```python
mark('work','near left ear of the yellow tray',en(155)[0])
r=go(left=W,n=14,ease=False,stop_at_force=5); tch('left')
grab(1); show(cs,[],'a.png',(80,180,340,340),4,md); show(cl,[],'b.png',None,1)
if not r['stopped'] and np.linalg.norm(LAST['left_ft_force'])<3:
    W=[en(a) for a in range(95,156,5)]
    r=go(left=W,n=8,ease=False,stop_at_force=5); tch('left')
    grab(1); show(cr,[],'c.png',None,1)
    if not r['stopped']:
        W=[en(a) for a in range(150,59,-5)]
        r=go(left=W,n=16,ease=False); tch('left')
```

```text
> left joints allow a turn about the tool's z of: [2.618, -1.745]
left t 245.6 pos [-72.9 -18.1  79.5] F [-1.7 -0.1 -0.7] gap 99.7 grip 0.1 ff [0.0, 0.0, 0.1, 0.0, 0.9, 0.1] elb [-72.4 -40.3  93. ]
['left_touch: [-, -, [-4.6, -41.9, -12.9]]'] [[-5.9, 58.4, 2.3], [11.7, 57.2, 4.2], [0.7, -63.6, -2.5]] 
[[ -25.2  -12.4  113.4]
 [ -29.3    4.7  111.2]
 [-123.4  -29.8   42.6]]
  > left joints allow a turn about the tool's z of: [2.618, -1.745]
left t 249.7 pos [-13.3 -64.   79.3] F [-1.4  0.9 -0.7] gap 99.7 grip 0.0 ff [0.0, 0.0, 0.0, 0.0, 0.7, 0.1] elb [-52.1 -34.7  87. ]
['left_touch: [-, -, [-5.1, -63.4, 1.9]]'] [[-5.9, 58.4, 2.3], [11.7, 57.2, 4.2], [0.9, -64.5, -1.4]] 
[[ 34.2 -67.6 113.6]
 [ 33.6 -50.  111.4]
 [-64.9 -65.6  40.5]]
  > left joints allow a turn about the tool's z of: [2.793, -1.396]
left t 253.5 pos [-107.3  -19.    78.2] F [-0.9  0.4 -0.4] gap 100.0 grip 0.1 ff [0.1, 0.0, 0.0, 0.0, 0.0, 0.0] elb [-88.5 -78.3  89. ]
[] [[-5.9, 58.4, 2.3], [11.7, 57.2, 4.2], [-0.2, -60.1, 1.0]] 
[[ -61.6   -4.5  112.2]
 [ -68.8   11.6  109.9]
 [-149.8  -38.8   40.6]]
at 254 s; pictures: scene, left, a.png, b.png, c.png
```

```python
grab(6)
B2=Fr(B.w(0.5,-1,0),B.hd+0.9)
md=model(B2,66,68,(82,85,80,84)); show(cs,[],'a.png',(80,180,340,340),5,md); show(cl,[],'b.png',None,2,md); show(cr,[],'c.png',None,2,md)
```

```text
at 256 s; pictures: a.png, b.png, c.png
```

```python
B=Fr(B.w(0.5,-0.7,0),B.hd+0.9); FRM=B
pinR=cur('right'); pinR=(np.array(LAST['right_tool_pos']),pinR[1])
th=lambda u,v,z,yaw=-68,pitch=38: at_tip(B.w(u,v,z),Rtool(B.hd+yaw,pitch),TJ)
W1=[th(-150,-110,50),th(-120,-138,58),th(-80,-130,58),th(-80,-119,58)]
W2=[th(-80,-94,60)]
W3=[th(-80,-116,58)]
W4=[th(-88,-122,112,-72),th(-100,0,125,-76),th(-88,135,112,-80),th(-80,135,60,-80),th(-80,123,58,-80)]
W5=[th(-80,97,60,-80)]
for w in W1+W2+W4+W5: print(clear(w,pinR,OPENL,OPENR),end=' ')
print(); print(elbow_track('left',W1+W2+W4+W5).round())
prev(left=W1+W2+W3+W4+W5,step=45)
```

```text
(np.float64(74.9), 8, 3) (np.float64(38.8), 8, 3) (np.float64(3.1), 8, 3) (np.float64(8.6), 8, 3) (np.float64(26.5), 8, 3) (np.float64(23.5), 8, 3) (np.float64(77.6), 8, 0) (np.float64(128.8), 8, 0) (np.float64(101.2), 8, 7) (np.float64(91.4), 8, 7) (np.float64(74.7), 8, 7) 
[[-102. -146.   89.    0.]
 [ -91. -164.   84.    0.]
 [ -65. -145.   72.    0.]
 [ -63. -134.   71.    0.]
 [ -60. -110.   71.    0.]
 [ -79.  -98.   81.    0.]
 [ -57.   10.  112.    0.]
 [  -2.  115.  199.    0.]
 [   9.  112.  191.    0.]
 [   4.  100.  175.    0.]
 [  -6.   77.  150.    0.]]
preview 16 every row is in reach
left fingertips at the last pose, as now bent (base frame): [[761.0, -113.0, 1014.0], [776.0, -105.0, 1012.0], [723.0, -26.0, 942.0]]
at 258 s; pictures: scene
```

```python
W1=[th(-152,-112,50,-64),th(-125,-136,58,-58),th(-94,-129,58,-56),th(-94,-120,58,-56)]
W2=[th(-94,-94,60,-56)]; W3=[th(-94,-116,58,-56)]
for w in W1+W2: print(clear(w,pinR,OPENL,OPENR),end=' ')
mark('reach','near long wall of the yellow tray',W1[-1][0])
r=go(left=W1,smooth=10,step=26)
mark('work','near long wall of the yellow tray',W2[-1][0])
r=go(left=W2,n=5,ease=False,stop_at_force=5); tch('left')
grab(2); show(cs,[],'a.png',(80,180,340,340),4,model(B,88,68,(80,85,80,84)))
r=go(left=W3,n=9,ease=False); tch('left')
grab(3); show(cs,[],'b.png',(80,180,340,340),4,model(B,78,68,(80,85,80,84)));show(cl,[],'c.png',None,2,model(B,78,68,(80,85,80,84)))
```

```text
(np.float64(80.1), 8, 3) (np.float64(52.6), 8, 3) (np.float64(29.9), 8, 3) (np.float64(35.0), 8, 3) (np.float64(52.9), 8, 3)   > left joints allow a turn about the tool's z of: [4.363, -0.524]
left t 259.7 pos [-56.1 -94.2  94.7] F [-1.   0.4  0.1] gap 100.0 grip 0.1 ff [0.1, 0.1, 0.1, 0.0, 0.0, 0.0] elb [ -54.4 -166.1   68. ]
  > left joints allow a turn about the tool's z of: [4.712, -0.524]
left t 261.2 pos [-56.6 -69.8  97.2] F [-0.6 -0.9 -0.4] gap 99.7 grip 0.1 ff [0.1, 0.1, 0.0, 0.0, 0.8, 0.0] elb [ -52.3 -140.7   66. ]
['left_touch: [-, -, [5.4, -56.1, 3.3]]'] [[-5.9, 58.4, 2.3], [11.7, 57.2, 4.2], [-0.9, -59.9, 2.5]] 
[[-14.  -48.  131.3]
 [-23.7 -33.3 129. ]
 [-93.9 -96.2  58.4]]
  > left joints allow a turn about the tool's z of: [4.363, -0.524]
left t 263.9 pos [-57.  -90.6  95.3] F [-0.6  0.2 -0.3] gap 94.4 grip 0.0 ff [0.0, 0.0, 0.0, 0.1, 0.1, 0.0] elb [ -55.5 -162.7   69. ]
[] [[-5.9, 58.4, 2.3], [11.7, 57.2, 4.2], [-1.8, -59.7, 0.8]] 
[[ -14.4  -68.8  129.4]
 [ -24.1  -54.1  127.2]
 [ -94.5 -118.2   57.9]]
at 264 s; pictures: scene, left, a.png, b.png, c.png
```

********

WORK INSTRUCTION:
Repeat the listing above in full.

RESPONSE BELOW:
```python
mark('work','near left ear of the yellow tray',en(155)[0])
r=go(left=W,n=14,ease=False,stop_at_force=5); tch('left')
grab(1); show(cs,[],'a.png',(80,180,340,340),4,md); show(cl,[],'b.png',None,1)
if not r['stopped'] and np.linalg.norm(LAST['left_ft_force'])<3:
    W=[en(a) for a in range(95,156,5)]
    r=go(left=W,n=8,ease=False,stop_at_force=5); tch('left')
    grab(1); show(cr,[],'c.png',None,1)
    if not r['stopped']:
        W=[en(a) for a in range(150,59,-5)]
        r=go(left=W,n=16,ease=False); tch('left')
```

```text
> left joints allow a turn about the tool's z of: [2.618, -1.745]
left t 245.6 pos [-72.9 -18.1  79.5] F [-1.7 -0.1 -0.7] gap 99.7 grip 0.1 ff [0.0, 0.0, 0.1, 0.0, 0.9, 0.1] elb [-72.4 -40.3  93. ]
['left_touch: [-, -, [-4.6, -41.9, -12.9]]'] [[-5.9, 58.4, 2.3], [11.7, 57.2, 4.2], [0.7, -63.6, -2.5]] 
[[ -25.2  -12.4  113.4]
 [ -29.3    4.7  111.2]
 [-123.4  -29.8   42.6]]
  > left joints allow a turn about the tool's z of: [2.618, -1.745]
left t 249.7 pos [-13.3 -64.   79.3] F [-1.4  0.9 -0.7] gap 99.7 grip 0.0 ff [0.0, 0.0, 0.0, 0.0, 0.7, 0.1] elb [-52.1 -34.7  87. ]
['left_touch: [-, -, [-5.1, -63.4, 1.9]]'] [[-5.9, 58.4, 2.3], [11.7, 57.2, 4.2], [0.9, -64.5, -1.4]] 
[[ 34.2 -67.6 113.6]
 [ 33.6 -50.  111.4]
 [-64.9 -65.6  40.5]]
  > left joints allow a turn about the tool's z of: [2.793, -1.396]
left t 253.5 pos [-107.3  -19.    78.2] F [-0.9  0.4 -0.4] gap 100.0 grip 0.1 ff [0.1, 0.0, 0.0, 0.0, 0.0, 0.0] elb [-88.5 -78.3  89. ]
[] [[-5.9, 58.4, 2.3], [11.7, 57.2, 4.2], [-0.2, -60.1, 1.0]] 
[[ -61.6   -4.5  112.2]
 [ -68.8   11.6  109.9]
 [-149.8  -38.8   40.6]]
at 254 s; pictures: scene, left, a.png, b.png, c.png
```

```python
grab(6)
B2=Fr(B.w(0.5,-1,0),B.hd+0.9)
md=model(B2,66,68,(82,85,80,84)); show(cs,[],'a.png',(80,180,340,340),5,md); show(cl,[],'b.png',None,2,md); show(cr,[],'c.png',None,2,md)
```

```text
at 256 s; pictures: a.png, b.png, c.png
```

```python
B=Fr(B.w(0.5,-0.7,0),B.hd+0.9); FRM=B
pinR=cur('right'); pinR=(np.array(LAST['right_tool_pos']),pinR[1])
th=lambda u,v,z,yaw=-68,pitch=38: at_tip(B.w(u,v,z),Rtool(B.hd+yaw,pitch),TJ)
W1=[th(-150,-110,50),th(-120,-138,58),th(-80,-130,58),th(-80,-119,58)]
W2=[th(-80,-94,60)]
W3=[th(-80,-116,58)]
W4=[th(-88,-122,112,-72),th(-100,0,125,-76),th(-88,135,112,-80),th(-80,135,60,-80),th(-80,123,58,-80)]
W5=[th(-80,97,60,-80)]
for w in W1+W2+W4+W5: print(clear(w,pinR,OPENL,OPENR),end=' ')
print(); print(elbow_track('left',W1+W2+W4+W5).round())
prev(left=W1+W2+W3+W4+W5,step=45)
```

```text
(np.float64(74.9), 8, 3) (np.float64(38.8), 8, 3) (np.float64(3.1), 8, 3) (np.float64(8.6), 8, 3) (np.float64(26.5), 8, 3) (np.float64(23.5), 8, 3) (np.float64(77.6), 8, 0) (np.float64(128.8), 8, 0) (np.float64(101.2), 8, 7) (np.float64(91.4), 8, 7) (np.float64(74.7), 8, 7) 
[[-102. -146.   89.    0.]
 [ -91. -164.   84.    0.]
 [ -65. -145.   72.    0.]
 [ -63. -134.   71.    0.]
 [ -60. -110.   71.    0.]
 [ -79.  -98.   81.    0.]
 [ -57.   10.  112.    0.]
 [  -2.  115.  199.    0.]
 [   9.  112.  191.    0.]
 [   4.  100.  175.    0.]
 [  -6.   77.  150.    0.]]
preview 16 every row is in reach
left fingertips at the last pose, as now bent (base frame): [[761.0, -113.0, 1014.0], [776.0, -105.0, 1012.0], [723.0, -26.0, 942.0]]
at 258 s; pictures: scene
```

```python
W1=[th(-152,-112,50,-64),th(-125,-136,58,-58),th(-94,-129,58,-56),th(-94,-120,58,-56)]
W2=[th(-94,-94,60,-56)]; W3=[th(-94,-116,58,-56)]
for w in W1+W2: print(clear(w,pinR,OPENL,OPENR),end=' ')
mark('reach','near long wall of the yellow tray',W1[-1][0])
r=go(left=W1,smooth=10,step=26)
mark('work','near long wall of the yellow tray',W2[-1][0])
r=go(left=W2,n=5,ease=False,stop_at_force=5); tch('left')
grab(2); show(cs,[],'a.png',(80,180,340,340),4,model(B,88,68,(80,85,80,84)))
r=go(left=W3,n=9,ease=False); tch('left')
grab(3); show(cs,[],'b.png',(80,180,340,340),4,model(B,78,68,(80,85,80,84)));show(cl,[],'c.png',None,2,model(B,78,68,(80,85,80,84)))
```

```text
(np.float64(80.1), 8, 3) (np.float64(52.6), 8, 3) (np.float64(29.9), 8, 3) (np.float64(35.0), 8, 3) (np.float64(52.9), 8, 3)   > left joints allow a turn about the tool's z of: [4.363, -0.524]
left t 259.7 pos [-56.1 -94.2  94.7] F [-1.   0.4  0.1] gap 100.0 grip 0.1 ff [0.1, 0.1, 0.1, 0.0, 0.0, 0.0] elb [ -54.4 -166.1   68. ]
  > left joints allow a turn about the tool's z of: [4.712, -0.524]
left t 261.2 pos [-56.6 -69.8  97.2] F [-0.6 -0.9 -0.4] gap 99.7 grip 0.1 ff [0.1, 0.1, 0.0, 0.0, 0.8, 0.0] elb [ -52.3 -140.7   66. ]
['left_touch: [-, -, [5.4, -56.1, 3.3]]'] [[-5.9, 58.4, 2.3], [11.7, 57.2, 4.2], [-0.9, -59.9, 2.5]] 
[[-14.  -48.  131.3]
 [-23.7 -33.3 129. ]
 [-93.9 -96.2  58.4]]
  > left joints allow a turn about the tool's z of: [4.363, -0.524]
left t 263.9 pos [-57.  -90.6  95.3] F [-0.6  0.2 -0.3] gap 94.4 grip 0.0 ff [0.0, 0.0, 0.0, 0.1, 0.1, 0.0] elb [ -55.5 -162.7   69. ]
[] [[-5.9, 58.4, 2.3], [11.7, 57.2, 4.2], [-1.8, -59.7, 0.8]] 
[[ -14.4  -68.8  129.4]
 [ -24.1  -54.1  127.2]
 [ -94.5 -118.2   57.9]]
at 264 s; pictures: scene, left, a.png, b.png, c.png
```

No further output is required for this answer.